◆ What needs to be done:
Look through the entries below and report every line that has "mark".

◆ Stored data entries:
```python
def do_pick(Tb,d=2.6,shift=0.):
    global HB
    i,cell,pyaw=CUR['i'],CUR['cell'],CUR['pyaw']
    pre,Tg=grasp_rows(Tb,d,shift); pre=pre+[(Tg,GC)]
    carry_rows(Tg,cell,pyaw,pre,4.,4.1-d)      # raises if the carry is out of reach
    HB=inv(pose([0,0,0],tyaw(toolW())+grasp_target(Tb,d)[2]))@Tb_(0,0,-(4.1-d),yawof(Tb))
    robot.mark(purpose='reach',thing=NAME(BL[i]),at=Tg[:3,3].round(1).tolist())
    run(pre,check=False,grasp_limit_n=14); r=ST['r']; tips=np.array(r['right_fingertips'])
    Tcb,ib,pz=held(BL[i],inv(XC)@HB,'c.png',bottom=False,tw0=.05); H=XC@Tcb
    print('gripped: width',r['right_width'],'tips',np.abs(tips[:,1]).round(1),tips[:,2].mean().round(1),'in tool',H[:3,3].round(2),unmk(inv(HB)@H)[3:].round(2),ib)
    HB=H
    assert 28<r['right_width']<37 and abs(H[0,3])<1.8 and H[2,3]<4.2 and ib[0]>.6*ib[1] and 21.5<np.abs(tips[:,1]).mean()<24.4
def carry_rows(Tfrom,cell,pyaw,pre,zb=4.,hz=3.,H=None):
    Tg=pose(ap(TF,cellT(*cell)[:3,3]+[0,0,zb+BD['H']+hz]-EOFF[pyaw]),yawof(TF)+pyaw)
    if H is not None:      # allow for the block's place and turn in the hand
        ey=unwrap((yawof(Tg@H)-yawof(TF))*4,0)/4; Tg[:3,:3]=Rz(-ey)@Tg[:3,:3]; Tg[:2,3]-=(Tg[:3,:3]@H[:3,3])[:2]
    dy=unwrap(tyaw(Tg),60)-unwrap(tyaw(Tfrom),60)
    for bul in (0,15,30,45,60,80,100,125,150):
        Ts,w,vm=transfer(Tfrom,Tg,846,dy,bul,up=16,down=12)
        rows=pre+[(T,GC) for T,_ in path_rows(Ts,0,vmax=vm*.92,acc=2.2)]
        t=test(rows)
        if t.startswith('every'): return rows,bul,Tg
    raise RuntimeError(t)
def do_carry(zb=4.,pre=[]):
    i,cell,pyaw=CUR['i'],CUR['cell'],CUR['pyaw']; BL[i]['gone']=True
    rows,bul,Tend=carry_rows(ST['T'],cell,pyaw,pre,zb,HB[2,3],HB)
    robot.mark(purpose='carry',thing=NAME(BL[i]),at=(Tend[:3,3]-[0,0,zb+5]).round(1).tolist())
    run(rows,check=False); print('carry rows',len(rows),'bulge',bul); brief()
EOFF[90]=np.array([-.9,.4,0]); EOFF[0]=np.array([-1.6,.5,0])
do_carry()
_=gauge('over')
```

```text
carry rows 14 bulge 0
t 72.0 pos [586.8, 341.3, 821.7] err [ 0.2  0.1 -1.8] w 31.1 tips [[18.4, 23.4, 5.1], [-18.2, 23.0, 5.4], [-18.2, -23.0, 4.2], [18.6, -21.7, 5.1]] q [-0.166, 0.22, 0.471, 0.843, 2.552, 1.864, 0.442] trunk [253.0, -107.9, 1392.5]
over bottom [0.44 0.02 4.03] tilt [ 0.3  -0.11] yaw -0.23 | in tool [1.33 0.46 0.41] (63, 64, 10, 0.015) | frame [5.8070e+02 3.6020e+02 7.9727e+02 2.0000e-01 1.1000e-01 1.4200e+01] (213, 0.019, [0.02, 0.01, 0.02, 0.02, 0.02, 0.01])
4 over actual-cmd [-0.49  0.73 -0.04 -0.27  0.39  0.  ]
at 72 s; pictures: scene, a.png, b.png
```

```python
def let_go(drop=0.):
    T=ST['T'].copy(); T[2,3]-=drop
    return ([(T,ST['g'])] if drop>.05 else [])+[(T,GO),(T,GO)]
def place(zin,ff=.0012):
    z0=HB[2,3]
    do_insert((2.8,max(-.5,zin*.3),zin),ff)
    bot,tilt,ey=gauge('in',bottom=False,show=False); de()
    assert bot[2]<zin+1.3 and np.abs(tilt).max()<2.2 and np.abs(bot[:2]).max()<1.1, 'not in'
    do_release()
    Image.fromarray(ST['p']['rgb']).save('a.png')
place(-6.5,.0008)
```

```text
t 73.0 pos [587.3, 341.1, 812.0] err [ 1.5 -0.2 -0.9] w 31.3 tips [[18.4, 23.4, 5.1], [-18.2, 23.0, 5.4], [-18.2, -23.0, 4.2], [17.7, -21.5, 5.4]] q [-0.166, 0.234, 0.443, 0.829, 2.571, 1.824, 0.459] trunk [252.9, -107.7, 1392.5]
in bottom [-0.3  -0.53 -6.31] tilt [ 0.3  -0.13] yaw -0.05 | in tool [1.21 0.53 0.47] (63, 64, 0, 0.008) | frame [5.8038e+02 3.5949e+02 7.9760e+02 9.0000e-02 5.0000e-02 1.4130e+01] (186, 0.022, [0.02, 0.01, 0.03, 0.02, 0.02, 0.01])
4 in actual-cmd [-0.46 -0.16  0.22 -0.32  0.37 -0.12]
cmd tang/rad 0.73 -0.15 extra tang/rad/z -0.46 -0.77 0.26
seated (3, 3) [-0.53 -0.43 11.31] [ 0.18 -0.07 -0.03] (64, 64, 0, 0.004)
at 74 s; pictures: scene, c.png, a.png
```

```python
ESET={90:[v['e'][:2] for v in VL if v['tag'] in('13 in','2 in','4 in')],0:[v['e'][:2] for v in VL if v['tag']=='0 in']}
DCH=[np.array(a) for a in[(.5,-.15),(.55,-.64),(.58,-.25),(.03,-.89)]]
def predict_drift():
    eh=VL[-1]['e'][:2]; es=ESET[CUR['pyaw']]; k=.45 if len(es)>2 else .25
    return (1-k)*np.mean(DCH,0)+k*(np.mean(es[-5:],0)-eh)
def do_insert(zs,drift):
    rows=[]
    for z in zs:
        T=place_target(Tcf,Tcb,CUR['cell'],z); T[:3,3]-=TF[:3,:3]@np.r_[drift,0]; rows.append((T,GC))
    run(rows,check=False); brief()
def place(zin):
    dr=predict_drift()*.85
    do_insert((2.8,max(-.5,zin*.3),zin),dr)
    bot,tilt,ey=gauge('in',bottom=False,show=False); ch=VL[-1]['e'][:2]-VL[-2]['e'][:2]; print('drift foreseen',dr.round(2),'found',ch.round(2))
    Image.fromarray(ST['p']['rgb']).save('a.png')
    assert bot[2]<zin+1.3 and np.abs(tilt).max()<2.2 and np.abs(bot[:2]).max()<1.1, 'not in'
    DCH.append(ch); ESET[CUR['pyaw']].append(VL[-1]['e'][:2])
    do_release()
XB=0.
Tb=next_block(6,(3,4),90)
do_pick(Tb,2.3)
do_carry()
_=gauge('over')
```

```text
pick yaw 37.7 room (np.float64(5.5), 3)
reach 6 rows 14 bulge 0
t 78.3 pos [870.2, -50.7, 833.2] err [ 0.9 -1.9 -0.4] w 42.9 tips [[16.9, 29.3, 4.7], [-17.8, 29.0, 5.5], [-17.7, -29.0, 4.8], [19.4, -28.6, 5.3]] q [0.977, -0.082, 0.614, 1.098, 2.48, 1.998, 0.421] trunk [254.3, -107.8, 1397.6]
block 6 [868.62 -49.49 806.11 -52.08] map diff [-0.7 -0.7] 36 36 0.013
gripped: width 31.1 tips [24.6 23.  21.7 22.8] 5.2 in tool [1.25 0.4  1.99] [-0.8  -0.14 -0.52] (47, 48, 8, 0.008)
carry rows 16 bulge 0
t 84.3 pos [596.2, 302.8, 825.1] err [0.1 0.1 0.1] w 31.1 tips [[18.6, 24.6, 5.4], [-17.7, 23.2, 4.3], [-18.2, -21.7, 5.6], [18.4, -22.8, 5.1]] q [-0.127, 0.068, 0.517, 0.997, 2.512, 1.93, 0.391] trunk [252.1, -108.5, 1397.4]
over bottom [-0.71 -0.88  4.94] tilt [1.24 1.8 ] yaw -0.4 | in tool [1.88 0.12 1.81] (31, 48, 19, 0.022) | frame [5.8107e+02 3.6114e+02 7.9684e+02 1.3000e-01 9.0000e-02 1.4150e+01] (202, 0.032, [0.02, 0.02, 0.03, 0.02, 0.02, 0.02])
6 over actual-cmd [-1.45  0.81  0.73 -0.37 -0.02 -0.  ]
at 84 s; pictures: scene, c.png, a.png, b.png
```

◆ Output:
    robot.mark(purpose='reach',thing=NAME(BL[i]),at=Tg[:3,3].round(1).tolist())
    robot.mark(purpose='carry',thing=NAME(BL[i]),at=(Tend[:3,3]-[0,0,zb+5]).round(1).tolist())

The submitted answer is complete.